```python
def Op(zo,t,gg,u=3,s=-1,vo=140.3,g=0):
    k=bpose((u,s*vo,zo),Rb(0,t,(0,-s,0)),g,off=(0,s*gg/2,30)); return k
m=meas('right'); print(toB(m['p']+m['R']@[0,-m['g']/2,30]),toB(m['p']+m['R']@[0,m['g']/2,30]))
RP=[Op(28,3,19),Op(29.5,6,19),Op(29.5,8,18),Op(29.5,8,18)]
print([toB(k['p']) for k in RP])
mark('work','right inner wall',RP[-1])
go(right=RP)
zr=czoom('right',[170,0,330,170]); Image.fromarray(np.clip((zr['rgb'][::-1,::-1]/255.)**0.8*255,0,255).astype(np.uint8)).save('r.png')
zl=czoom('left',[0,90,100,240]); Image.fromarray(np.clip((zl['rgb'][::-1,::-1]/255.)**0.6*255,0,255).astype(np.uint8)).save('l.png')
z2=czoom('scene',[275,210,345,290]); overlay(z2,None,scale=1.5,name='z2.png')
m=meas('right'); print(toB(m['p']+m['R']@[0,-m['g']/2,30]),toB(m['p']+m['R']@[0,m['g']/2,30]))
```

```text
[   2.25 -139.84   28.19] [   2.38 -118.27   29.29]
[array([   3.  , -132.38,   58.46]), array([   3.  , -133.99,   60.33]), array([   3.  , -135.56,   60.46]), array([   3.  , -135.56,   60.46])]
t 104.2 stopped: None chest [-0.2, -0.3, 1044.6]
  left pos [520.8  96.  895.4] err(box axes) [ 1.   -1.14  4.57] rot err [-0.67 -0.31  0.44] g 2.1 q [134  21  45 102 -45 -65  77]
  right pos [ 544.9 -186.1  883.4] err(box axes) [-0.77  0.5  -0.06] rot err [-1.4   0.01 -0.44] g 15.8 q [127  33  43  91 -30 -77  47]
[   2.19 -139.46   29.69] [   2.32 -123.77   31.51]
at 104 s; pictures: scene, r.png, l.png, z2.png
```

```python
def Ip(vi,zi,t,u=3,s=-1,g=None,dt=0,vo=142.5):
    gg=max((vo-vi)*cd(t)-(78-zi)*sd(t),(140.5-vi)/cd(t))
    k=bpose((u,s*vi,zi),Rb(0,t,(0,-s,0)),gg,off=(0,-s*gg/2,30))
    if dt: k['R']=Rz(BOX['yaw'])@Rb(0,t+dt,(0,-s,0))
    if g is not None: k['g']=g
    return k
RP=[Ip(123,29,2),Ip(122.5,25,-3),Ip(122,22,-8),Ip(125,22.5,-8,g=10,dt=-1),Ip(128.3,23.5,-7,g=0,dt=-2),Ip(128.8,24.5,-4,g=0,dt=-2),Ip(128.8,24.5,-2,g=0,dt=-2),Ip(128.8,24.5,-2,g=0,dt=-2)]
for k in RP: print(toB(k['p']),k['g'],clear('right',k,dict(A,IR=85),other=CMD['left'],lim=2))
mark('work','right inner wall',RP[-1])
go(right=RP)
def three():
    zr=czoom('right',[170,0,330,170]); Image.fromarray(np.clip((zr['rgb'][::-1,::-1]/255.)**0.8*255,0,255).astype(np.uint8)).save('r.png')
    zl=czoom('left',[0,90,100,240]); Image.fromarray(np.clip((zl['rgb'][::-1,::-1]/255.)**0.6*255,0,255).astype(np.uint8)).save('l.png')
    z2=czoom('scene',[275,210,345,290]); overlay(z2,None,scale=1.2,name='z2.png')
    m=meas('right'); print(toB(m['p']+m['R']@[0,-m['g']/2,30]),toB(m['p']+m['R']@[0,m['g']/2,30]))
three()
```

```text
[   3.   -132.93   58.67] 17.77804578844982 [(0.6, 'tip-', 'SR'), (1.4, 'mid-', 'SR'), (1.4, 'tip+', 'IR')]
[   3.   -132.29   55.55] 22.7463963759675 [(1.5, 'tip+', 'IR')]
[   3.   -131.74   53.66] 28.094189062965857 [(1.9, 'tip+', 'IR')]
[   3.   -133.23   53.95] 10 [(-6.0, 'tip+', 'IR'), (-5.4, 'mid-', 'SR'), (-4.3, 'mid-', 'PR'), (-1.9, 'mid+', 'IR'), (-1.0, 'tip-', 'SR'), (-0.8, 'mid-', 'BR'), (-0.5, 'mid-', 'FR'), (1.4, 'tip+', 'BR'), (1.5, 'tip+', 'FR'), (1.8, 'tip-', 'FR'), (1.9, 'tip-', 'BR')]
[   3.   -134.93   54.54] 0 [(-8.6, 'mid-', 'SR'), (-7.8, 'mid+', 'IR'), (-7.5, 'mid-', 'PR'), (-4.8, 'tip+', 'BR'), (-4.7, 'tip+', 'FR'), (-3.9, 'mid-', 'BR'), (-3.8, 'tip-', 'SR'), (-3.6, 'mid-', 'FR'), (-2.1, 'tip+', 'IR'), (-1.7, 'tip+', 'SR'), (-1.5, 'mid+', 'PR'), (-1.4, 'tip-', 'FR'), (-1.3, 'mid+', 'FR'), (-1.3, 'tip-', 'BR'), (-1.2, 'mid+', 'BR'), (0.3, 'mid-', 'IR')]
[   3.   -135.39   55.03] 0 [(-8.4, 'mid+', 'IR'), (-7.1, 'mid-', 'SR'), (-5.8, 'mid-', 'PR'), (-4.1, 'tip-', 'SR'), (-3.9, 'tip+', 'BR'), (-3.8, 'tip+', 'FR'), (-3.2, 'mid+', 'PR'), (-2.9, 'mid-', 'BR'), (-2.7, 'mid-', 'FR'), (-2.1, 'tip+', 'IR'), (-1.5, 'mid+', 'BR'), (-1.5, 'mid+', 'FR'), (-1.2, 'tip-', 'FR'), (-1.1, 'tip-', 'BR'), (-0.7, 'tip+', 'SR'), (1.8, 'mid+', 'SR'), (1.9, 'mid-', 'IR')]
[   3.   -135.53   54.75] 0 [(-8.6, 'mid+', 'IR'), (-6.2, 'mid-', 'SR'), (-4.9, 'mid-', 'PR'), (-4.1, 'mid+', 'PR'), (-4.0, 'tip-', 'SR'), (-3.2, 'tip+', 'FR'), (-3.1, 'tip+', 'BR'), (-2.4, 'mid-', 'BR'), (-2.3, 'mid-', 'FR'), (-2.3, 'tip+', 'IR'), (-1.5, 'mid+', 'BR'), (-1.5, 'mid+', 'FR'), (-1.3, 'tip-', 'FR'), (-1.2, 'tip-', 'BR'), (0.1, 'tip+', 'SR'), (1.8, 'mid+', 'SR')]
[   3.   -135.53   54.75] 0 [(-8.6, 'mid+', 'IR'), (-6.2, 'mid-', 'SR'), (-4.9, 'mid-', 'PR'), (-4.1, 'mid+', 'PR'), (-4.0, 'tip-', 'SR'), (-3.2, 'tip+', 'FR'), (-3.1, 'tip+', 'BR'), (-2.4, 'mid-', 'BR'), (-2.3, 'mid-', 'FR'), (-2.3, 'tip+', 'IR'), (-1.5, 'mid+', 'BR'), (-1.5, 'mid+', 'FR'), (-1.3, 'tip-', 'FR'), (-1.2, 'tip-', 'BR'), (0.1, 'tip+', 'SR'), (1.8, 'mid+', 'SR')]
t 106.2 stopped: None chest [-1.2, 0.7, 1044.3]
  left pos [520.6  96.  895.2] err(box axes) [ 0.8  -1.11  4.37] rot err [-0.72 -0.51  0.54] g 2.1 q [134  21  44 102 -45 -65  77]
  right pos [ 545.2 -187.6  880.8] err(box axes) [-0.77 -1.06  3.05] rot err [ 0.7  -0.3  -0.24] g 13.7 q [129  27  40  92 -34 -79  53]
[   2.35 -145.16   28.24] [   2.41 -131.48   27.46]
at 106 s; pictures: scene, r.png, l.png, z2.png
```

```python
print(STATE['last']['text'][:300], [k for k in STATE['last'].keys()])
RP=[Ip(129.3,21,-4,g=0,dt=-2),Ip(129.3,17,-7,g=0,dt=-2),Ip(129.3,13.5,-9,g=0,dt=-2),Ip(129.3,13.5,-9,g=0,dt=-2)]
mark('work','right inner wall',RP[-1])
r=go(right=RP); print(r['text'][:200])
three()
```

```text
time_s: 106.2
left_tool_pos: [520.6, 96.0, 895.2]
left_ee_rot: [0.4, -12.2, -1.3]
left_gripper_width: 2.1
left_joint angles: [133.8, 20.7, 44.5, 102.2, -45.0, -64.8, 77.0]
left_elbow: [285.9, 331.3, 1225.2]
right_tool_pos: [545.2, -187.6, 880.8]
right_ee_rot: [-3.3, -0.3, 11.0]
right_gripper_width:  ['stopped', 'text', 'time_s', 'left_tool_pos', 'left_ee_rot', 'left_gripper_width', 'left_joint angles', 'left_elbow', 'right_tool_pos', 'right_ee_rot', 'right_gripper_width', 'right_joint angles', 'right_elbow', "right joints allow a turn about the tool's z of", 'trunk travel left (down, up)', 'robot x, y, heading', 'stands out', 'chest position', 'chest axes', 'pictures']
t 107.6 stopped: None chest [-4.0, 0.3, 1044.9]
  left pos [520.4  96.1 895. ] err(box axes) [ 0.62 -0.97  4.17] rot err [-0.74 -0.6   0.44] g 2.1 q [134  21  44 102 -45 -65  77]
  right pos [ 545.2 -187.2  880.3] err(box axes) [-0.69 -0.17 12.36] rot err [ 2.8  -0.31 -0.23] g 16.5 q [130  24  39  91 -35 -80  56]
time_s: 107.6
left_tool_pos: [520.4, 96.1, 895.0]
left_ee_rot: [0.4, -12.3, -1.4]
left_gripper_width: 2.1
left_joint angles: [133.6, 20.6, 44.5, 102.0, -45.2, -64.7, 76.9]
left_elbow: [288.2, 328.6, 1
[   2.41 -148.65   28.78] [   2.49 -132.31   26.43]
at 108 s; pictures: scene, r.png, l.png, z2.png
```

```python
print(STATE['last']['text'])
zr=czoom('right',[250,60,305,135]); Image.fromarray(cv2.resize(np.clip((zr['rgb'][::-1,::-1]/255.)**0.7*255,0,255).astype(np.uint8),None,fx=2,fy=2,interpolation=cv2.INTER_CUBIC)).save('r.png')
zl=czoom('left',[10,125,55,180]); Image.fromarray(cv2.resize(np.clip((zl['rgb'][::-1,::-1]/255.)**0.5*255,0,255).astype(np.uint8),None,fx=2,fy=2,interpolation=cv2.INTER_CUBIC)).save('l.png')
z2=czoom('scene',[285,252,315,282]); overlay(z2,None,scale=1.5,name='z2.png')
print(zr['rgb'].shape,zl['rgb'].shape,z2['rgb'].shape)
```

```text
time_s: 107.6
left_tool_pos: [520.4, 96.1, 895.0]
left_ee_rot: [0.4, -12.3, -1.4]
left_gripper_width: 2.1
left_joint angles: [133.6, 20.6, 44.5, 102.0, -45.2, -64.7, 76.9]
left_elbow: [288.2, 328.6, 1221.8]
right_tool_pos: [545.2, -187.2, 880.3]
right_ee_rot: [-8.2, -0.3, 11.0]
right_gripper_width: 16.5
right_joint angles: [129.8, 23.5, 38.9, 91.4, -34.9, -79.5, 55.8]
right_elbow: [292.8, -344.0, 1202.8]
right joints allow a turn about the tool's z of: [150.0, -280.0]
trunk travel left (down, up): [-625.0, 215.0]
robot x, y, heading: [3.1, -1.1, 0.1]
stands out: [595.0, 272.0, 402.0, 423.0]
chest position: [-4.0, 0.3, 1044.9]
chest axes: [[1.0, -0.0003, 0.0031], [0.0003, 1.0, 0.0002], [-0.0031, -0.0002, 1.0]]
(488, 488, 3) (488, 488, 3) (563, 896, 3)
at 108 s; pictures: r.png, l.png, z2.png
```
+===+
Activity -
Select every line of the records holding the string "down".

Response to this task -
right_gripper_width:  ['stopped', 'text', 'time_s', 'left_tool_pos', 'left_ee_rot', 'left_gripper_width', 'left_joint angles', 'left_elbow', 'right_tool_pos', 'right_ee_rot', 'right_gripper_width', 'right_joint angles', 'right_elbow', "right joints allow a turn about the tool's z of", 'trunk travel left (down, up)', 'robot x, y, heading', 'stands out', 'chest position', 'chest axes', 'pictures']
trunk travel left (down, up): [-625.0, 215.0]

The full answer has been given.